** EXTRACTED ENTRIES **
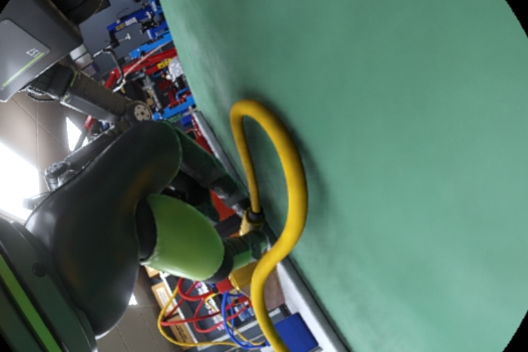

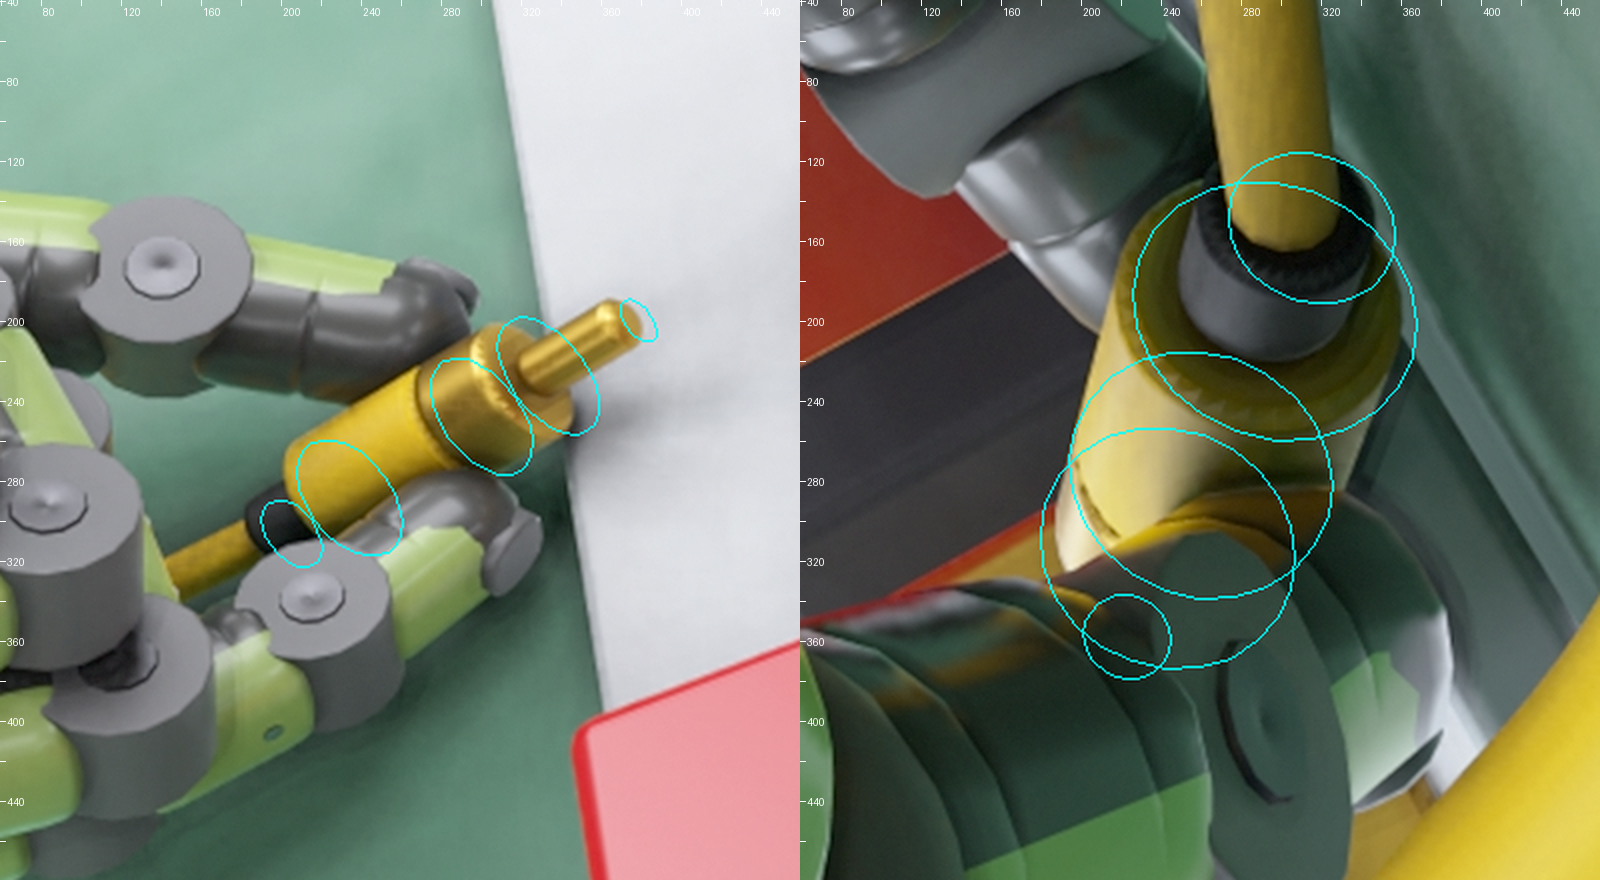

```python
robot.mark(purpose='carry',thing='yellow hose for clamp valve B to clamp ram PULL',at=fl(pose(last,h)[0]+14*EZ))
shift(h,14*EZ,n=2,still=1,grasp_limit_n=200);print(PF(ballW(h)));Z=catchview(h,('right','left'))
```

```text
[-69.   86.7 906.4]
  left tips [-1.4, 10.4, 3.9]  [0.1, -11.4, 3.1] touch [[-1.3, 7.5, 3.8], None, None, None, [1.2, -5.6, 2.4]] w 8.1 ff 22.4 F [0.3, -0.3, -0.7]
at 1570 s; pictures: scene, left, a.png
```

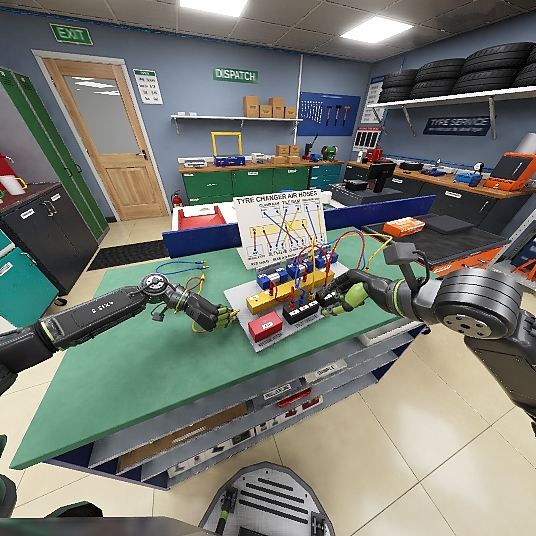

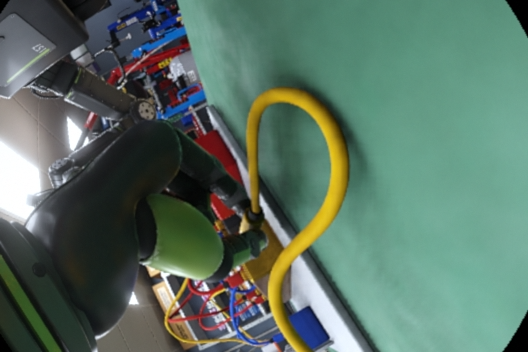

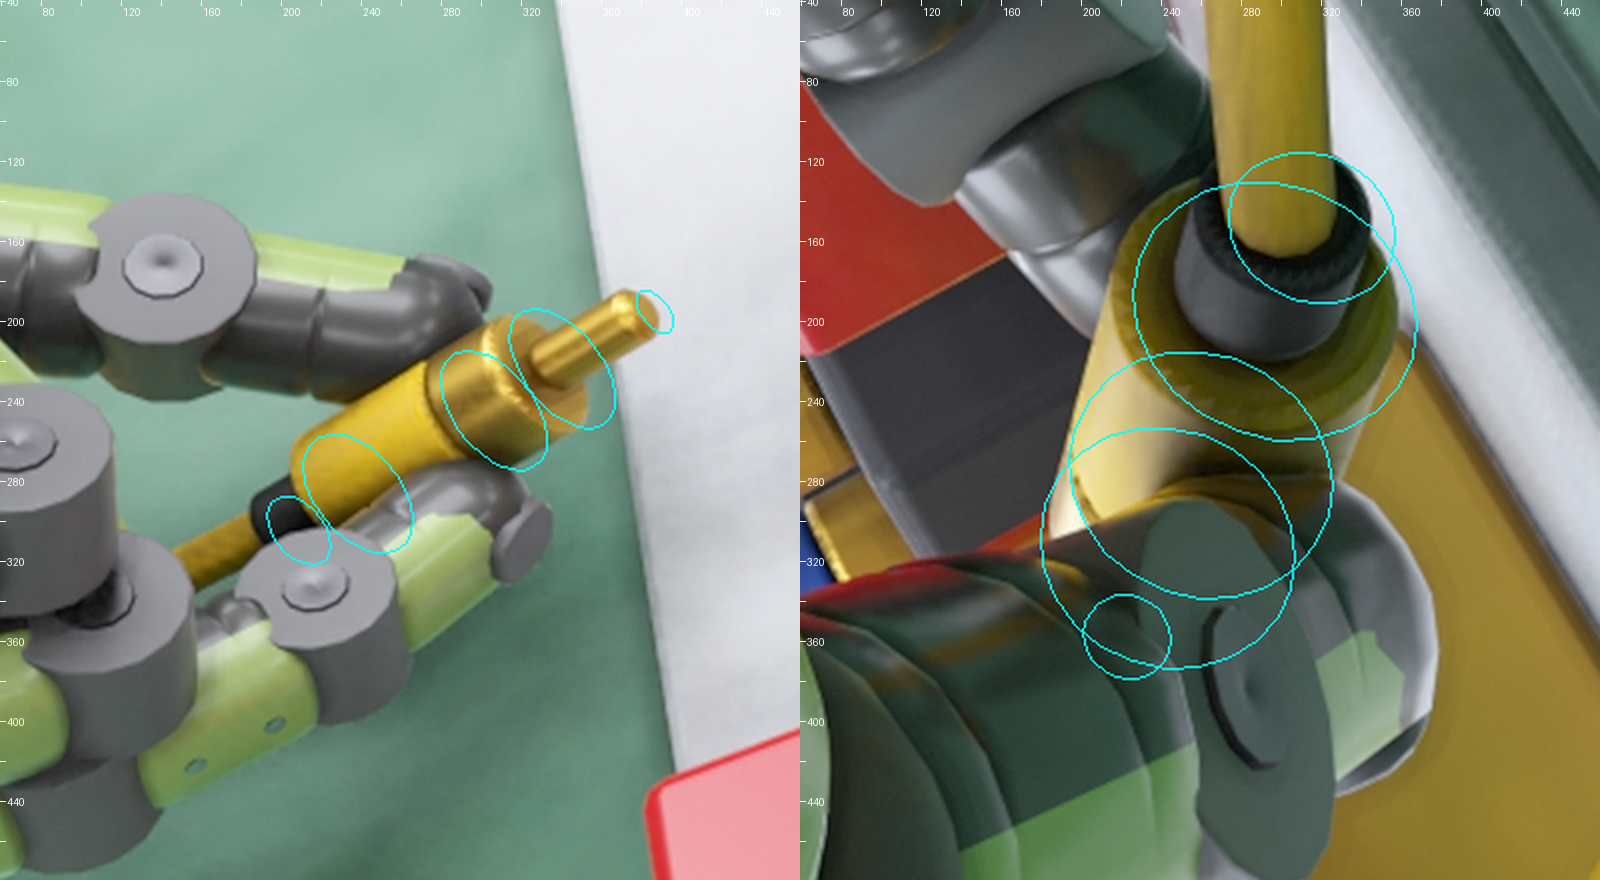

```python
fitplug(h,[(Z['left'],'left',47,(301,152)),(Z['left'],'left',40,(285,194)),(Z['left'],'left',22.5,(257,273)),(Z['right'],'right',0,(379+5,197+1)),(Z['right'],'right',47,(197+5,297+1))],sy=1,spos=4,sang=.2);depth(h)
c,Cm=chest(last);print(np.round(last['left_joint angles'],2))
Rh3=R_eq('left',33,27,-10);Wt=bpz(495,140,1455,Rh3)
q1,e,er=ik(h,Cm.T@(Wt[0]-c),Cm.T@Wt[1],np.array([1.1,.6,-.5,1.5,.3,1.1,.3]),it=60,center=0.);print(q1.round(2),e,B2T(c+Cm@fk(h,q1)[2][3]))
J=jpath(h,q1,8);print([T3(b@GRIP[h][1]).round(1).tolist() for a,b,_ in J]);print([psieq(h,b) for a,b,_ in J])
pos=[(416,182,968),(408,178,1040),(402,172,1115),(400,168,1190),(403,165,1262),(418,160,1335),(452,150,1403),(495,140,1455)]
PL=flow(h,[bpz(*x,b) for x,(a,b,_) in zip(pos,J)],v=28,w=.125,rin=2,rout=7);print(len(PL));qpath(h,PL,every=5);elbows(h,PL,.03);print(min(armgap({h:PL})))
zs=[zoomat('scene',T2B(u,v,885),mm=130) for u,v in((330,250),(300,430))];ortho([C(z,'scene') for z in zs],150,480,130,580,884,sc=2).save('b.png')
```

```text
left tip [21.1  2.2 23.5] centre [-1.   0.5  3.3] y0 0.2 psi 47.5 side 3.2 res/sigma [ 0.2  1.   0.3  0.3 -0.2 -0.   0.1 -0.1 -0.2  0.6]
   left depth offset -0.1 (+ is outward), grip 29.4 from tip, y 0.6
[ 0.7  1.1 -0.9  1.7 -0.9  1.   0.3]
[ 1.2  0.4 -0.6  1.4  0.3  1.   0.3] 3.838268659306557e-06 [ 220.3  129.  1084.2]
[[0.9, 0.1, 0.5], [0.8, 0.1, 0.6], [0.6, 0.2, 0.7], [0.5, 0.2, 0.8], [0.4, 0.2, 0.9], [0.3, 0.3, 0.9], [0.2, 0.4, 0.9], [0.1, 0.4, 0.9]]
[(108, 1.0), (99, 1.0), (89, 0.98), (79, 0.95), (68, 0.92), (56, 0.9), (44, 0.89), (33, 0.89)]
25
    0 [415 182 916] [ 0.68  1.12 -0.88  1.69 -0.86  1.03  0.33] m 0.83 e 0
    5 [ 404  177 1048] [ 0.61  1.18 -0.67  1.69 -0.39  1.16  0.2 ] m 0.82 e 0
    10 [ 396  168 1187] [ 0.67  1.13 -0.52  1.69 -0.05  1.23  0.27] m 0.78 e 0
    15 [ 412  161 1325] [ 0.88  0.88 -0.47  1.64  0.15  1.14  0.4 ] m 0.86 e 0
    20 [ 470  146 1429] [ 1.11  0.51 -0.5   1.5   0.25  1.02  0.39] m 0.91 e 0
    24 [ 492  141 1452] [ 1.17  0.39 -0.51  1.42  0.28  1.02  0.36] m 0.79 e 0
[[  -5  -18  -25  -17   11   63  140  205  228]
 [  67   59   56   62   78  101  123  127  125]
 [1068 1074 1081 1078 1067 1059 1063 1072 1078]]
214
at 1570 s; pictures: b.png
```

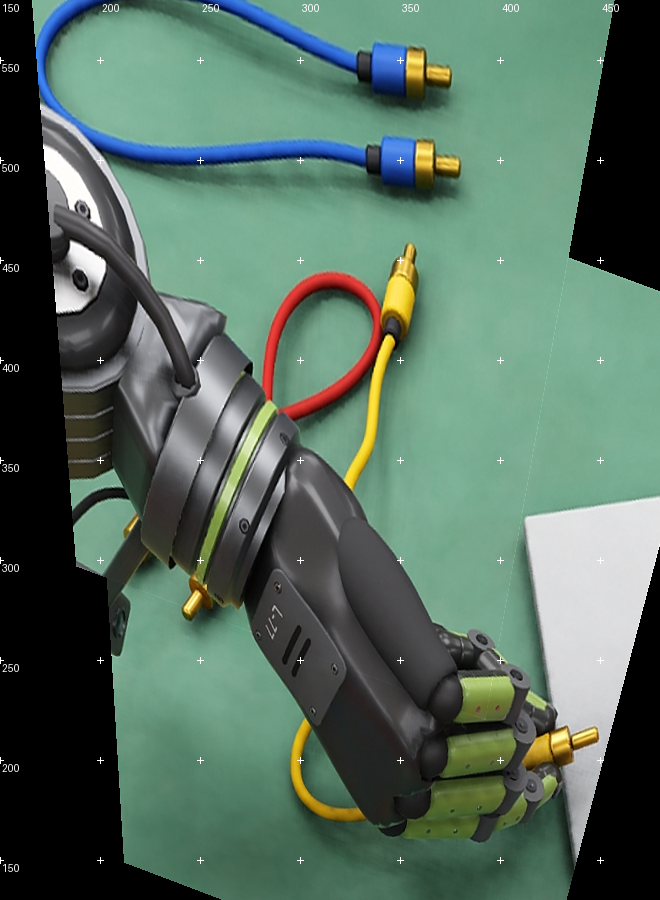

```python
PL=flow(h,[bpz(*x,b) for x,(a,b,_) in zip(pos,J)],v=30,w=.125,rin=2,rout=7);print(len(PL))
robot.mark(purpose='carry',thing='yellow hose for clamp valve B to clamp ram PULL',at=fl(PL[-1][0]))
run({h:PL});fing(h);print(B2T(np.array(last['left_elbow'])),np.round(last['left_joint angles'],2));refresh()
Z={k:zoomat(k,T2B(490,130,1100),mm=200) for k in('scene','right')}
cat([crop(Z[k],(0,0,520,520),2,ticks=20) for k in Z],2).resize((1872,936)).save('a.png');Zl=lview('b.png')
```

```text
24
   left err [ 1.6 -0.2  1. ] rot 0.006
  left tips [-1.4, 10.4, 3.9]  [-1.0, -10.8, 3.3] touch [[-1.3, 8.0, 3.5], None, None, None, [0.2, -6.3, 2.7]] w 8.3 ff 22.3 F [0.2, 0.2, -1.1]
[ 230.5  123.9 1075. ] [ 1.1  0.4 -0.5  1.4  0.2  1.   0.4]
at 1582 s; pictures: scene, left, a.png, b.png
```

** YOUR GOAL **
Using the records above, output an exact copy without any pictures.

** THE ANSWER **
```python
robot.mark(purpose='carry',thing='yellow hose for clamp valve B to clamp ram PULL',at=fl(pose(last,h)[0]+14*EZ))
shift(h,14*EZ,n=2,still=1,grasp_limit_n=200);print(PF(ballW(h)));Z=catchview(h,('right','left'))
```

```text
[-69.   86.7 906.4]
  left tips [-1.4, 10.4, 3.9]  [0.1, -11.4, 3.1] touch [[-1.3, 7.5, 3.8], None, None, None, [1.2, -5.6, 2.4]] w 8.1 ff 22.4 F [0.3, -0.3, -0.7]
at 1570 s; pictures: scene, left, a.png
```




```python
fitplug(h,[(Z['left'],'left',47,(301,152)),(Z['left'],'left',40,(285,194)),(Z['left'],'left',22.5,(257,273)),(Z['right'],'right',0,(379+5,197+1)),(Z['right'],'right',47,(197+5,297+1))],sy=1,spos=4,sang=.2);depth(h)
c,Cm=chest(last);print(np.round(last['left_joint angles'],2))
Rh3=R_eq('left',33,27,-10);Wt=bpz(495,140,1455,Rh3)
q1,e,er=ik(h,Cm.T@(Wt[0]-c),Cm.T@Wt[1],np.array([1.1,.6,-.5,1.5,.3,1.1,.3]),it=60,center=0.);print(q1.round(2),e,B2T(c+Cm@fk(h,q1)[2][3]))
J=jpath(h,q1,8);print([T3(b@GRIP[h][1]).round(1).tolist() for a,b,_ in J]);print([psieq(h,b) for a,b,_ in J])
pos=[(416,182,968),(408,178,1040),(402,172,1115),(400,168,1190),(403,165,1262),(418,160,1335),(452,150,1403),(495,140,1455)]
PL=flow(h,[bpz(*x,b) for x,(a,b,_) in zip(pos,J)],v=28,w=.125,rin=2,rout=7);print(len(PL));qpath(h,PL,every=5);elbows(h,PL,.03);print(min(armgap({h:PL})))
zs=[zoomat('scene',T2B(u,v,885),mm=130) for u,v in((330,250),(300,430))];ortho([C(z,'scene') for z in zs],150,480,130,580,884,sc=2).save('b.png')
```

```text
left tip [21.1  2.2 23.5] centre [-1.   0.5  3.3] y0 0.2 psi 47.5 side 3.2 res/sigma [ 0.2  1.   0.3  0.3 -0.2 -0.   0.1 -0.1 -0.2  0.6]
   left depth offset -0.1 (+ is outward), grip 29.4 from tip, y 0.6
[ 0.7  1.1 -0.9  1.7 -0.9  1.   0.3]
[ 1.2  0.4 -0.6  1.4  0.3  1.   0.3] 3.838268659306557e-06 [ 220.3  129.  1084.2]
[[0.9, 0.1, 0.5], [0.8, 0.1, 0.6], [0.6, 0.2, 0.7], [0.5, 0.2, 0.8], [0.4, 0.2, 0.9], [0.3, 0.3, 0.9], [0.2, 0.4, 0.9], [0.1, 0.4, 0.9]]
[(108, 1.0), (99, 1.0), (89, 0.98), (79, 0.95), (68, 0.92), (56, 0.9), (44, 0.89), (33, 0.89)]
25
    0 [415 182 916] [ 0.68  1.12 -0.88  1.69 -0.86  1.03  0.33] m 0.83 e 0
    5 [ 404  177 1048] [ 0.61  1.18 -0.67  1.69 -0.39  1.16  0.2 ] m 0.82 e 0
    10 [ 396  168 1187] [ 0.67  1.13 -0.52  1.69 -0.05  1.23  0.27] m 0.78 e 0
    15 [ 412  161 1325] [ 0.88  0.88 -0.47  1.64  0.15  1.14  0.4 ] m 0.86 e 0
    20 [ 470  146 1429] [ 1.11  0.51 -0.5   1.5   0.25  1.02  0.39] m 0.91 e 0
    24 [ 492  141 1452] [ 1.17  0.39 -0.51  1.42  0.28  1.02  0.36] m 0.79 e 0
[[  -5  -18  -25  -17   11   63  140  205  228]
 [  67   59   56   62   78  101  123  127  125]
 [1068 1074 1081 1078 1067 1059 1063 1072 1078]]
214
at 1570 s; pictures: b.png
```


```python
PL=flow(h,[bpz(*x,b) for x,(a,b,_) in zip(pos,J)],v=30,w=.125,rin=2,rout=7);print(len(PL))
robot.mark(purpose='carry',thing='yellow hose for clamp valve B to clamp ram PULL',at=fl(PL[-1][0]))
run({h:PL});fing(h);print(B2T(np.array(last['left_elbow'])),np.round(last['left_joint angles'],2));refresh()
Z={k:zoomat(k,T2B(490,130,1100),mm=200) for k in('scene','right')}
cat([crop(Z[k],(0,0,520,520),2,ticks=20) for k in Z],2).resize((1872,936)).save('a.png');Zl=lview('b.png')
```

```text
24
   left err [ 1.6 -0.2  1. ] rot 0.006
  left tips [-1.4, 10.4, 3.9]  [-1.0, -10.8, 3.3] touch [[-1.3, 8.0, 3.5], None, None, None, [0.2, -6.3, 2.7]] w 8.3 ff 22.3 F [0.2, 0.2, -1.1]
[ 230.5  123.9 1075. ] [ 1.1  0.4 -0.5  1.4  0.2  1.   0.4]
at 1582 s; pictures: scene, left, a.png, b.png
```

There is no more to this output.